Seringkali tidak disadari mengumbar kelemahan dan kekurangan calon lain lewat media daring berpotensi bersinggungan dengan Undang-undang Informasi dan Transaksi Elektronik. Namun selama materi kampanye tersebut belum termasuk kategori kampanye hitam dan masih dalam batas kampanye negatif belum bisa dianggap bermasalah.

Perseteruan antara Ilham Arief Sirajuddin yang dianggap representasi DILAN dengan Danny Pomanto (ADAMA) dalam konteks pemilihan Wali Kota Makassar masih jauh dari rumusan kampanye hitam.

Meskipun demikian sulit untuk tidak mengatakan kalau materi yang diperdebatkan keduanya masih terjebak euforia dan belum menyentuh subtansi permasalahan yang dihadapi pemilih serta agenda jangka panjang demi peningkatan kualitas hidup masyarakat.

Performa demokrasi yang lebih mengedepankan suasana pentas yang gegap-gempita layaknya sebuah festival atau pasar malam yang oleh Joseph Schumpeter diberi label "demokrasi pasar malam". Dalam "demokrasi pasar malam" para kandidat berlomba merebut dukungan pemilih dengan menawarkan kebutuhan jangka pendek.

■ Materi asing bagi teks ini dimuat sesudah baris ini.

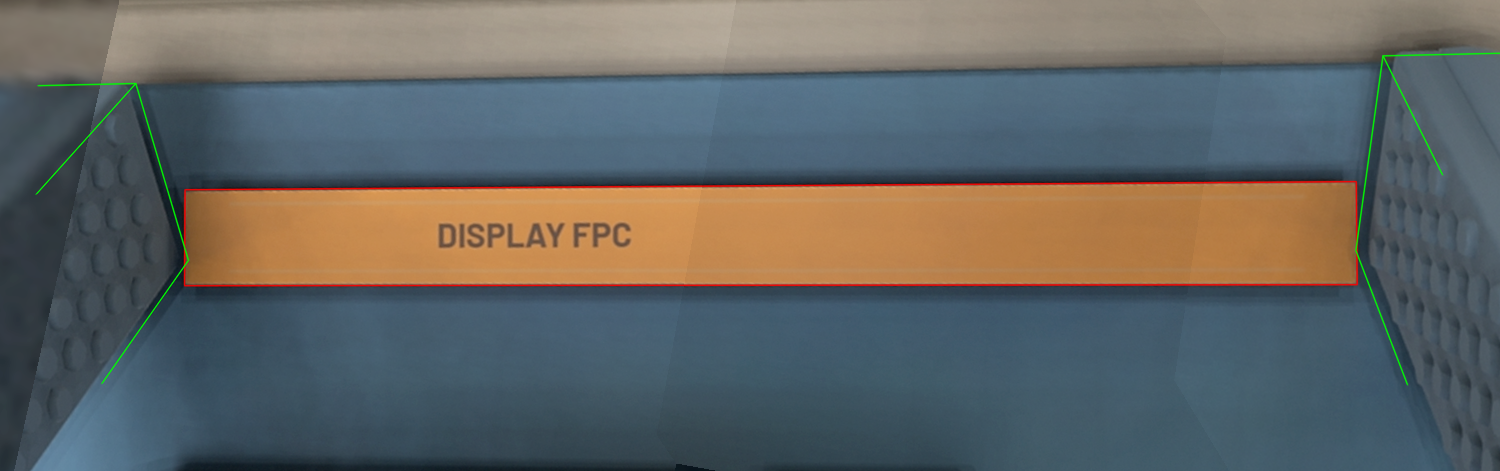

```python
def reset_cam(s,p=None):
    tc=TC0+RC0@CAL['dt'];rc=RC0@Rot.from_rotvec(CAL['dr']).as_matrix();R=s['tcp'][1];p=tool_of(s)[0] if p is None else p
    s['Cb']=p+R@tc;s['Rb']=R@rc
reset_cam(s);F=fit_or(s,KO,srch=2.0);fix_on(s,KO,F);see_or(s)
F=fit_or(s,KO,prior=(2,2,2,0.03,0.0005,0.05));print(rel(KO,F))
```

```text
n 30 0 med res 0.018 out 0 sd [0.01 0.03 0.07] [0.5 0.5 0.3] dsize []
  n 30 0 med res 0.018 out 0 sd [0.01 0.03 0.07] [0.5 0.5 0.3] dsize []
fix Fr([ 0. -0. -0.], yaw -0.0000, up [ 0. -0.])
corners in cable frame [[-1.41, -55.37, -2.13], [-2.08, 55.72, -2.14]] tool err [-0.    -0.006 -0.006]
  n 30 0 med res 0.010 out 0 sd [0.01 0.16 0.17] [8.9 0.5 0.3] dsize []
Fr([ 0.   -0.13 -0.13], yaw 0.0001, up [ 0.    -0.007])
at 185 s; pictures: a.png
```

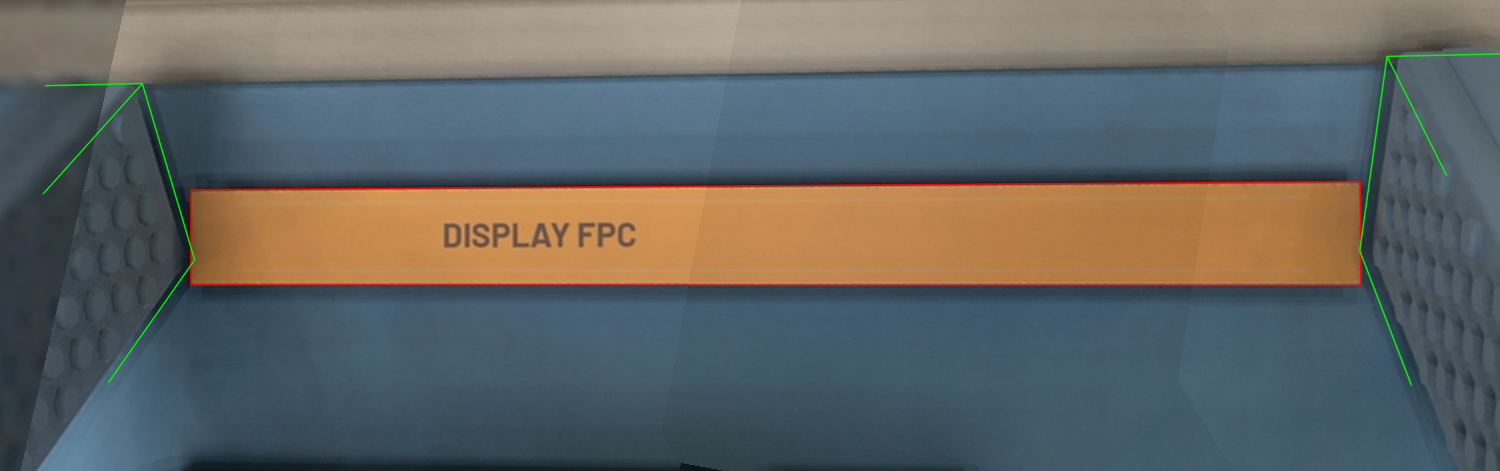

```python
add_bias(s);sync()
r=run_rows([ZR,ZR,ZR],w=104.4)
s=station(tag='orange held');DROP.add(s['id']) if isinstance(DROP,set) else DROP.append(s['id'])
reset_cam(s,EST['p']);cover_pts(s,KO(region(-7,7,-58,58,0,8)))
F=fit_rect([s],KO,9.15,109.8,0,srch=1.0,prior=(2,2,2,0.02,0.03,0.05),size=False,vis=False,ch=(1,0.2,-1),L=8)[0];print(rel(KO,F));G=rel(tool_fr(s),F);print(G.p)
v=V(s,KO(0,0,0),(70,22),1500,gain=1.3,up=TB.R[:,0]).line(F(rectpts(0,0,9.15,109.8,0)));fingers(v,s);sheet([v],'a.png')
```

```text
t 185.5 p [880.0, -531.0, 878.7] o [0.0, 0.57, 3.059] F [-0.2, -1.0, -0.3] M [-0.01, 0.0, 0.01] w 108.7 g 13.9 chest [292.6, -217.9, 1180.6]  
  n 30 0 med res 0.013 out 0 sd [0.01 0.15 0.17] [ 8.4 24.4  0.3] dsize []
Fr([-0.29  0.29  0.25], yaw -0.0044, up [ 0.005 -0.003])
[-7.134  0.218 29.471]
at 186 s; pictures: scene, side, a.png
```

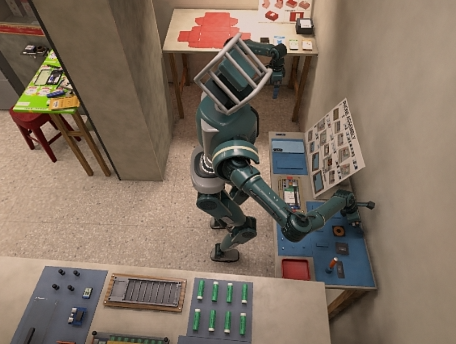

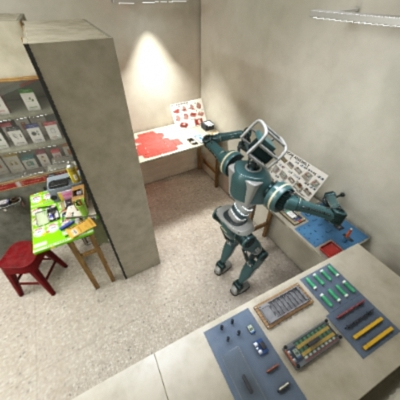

Dalam gempita pasar malam atau festival, publik terjebak dalam euforia hingga abai terhadap subtansi kampanye kandidat yang melenceng jauh dari problem dasar yang sedang dihadapi pemilih. Akibatnya ketika kampanye konvensional karena situasi pandemi bergerak ke ranah daring otomatis efek euforia ikut bergeser ke dunia maya tanpa diikuti peningkatan kualitas wacana.

Berisiknya kehidupan berdemokrasi kita yang tercermin di masa-masa kampanye masih lebih baik dibanding praktik otoritarianisme berseragam demokrasi selama orde baru berkuasa.